What would change if the PBH were the mass of the earth and the volume of a large marble? How slow would it have to be going before it really messed things up?

• The tidal effects and the energy released by the accretion of part of earth's mass as it passed near and through the earth would be disastrous, although just how disastrous I can't say. I'm guessing no atmosphere left and the remaining earth largely molten. – antlersoft Oct 11 '19 at 17:29
• an earth mass black hole would have a diameter of about 1cm, rather less than a baseball (though qualitatively not much difference) – James K Oct 11 '19 at 18:44
• @joseph.hainline at a distance of 640km, the force of gravity of the earth-mass black hole is 100 gees. At a distance of 200 km, the gravity from the earth-mass black hole is 1000 gees. And so on, by Newton's Law of Universal gravitation. The damage is going to be less than if an Earth-mass planet smacked into Earth, but it's still going to be ridiculously devastating. – notovny Oct 11 '19 at 19:28
• On the other hand, if the black hole is coming from the outer solar system, the encounter would be over in a fraction of a second. It is not obvious (to me) how much damage the gravitational (tidal) forces could do in such a short time scale. Similarly, this timescale seems short for the formation of accretion dynamics. I think my biggest worry would be the exchange of momentum between the black hole and the earth and the impact on the Earth's orbit. – mmeent Oct 15 '19 at 11:24
• @Chappo Coming in from the outer solar system would result in a relative velocity to earth on the order of 20-90 km/s. 90 km/s spends more than two minutes passing through the earth. Coming from interstellar speeds I probably wouldn't expect more than a few hundred km/s relative, as presumably the object is generally orbiting with the rest of the galaxy. Not a long period of time, but not a fraction of a second. That said, we're really getting into worldbuilding.stackexchange.com 's territory at this point. – notovny Oct 16 '19 at 12:03

Consider an initially stationary particle of matter and suppose a 1 Earth mass black hole flies past it at speed $$v$$ on a trajectory that passes the initial position of the particle at distance $$r$$. The particle will be mainly affected by the gravity during a time period of roughly $$r/v$$ (up to some "geometric" constants), during which time it will accelerate at roughly $$GM/r^2$$. This means that it will move a distance about $$GM/r^2 \times (r/v)^2 = GM/v^2$$. So if this is small compared to $$r$$ it will be left "more or less" where it was, rather than being ripped away. So we can expect a hole of diameter a few times $$GM/v^2$$. $$GM$$ is about $$4\times 10^{14}$$ so to keep the hole diameter to say 1m you could need $$v$$ about $$2\times 10^7 m/s$$ which is about $$0.07c$$.

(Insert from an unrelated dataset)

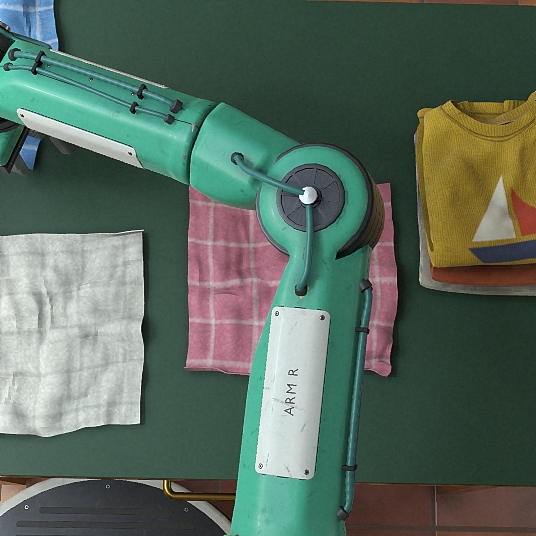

We can also estimate the typical velocity change achieved by our test particle from this interaction, which is $$GM/r^2 \times r/v = GM/rv$$, giving a KE per unit mass of about $$G^2M^2/r^2v^2$$.
So, suppose the Earth has density $$\rho$$ and radius $$R$$ the cylindrical shell of thickness $$dr$$ will mass $$R\rho rdr$$ (still ignoring "small" constants like $$2\pi$$). That shell will acquire kinetic energy $$G^2M^2R\rho dr/rv^2$$ from the interaction. Integrating from $$GM/v^2$$ to $$R$$ we get a total energy deposited in the parts of the Earth which are not "ripped away". $$\frac{G^2M^2R\rho}{v^2}\log\frac{Rv^2}{GM}$$
Using $$R = 6\times 10^6$$, $$GM = 4\times 10^{14}$$, $$\rho = 5000$$, and $$v = 2\times 10^7$$ (all SI units) we get about $$10^{25}J$$, not enough to actual destroy the Earth (Earth's gravitational binding energy is about $$10^{32}J$$) but about $$10^{10}$$ megatons or an earthquake of about 13 on the Richter scale.